Metabolic profiles differ during starvation for different nutrients. Relative metabolite levels in nutrient-starved and nutrient-limited cultures were obtained as described in the Materials and Methods and are represented as a heat map, organized as in Figure 2A. The reference for all samples is from an exponential culture growing on SD.

Figure 4.

Trehalose metabolism in starved cells. Relative trehalose levels (top panel) and TPS2 mRNA levels (bottom panel) are shown following starvation for glucose, nitrogen, or phosphate, and as a function of dilution rate in chemostats limiting for those nutrients.
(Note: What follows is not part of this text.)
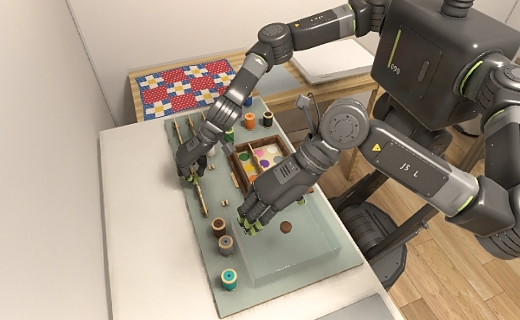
The reference for all samples is from an exponential culture growing on SD. The data for starvation and limitation in each panel are plotted using the same vertical axis scale

Figure 5.

Discordance in TCA cycle intermediates and gene expression levels during starvation. On a diagram of the TCA cycle consisting of the TCA cycle intermediates (ovals) and the genes encoding enzymes (rounded rectangles) catalyzing interconversion of those intermediates are indicated the change in levels of the metabolites and mRNAs at 4 d of starvation for glucose (top panel), nitrogen (middle panel), or phosphate (bottom panel) relative to those in cells growing exponentially on SD.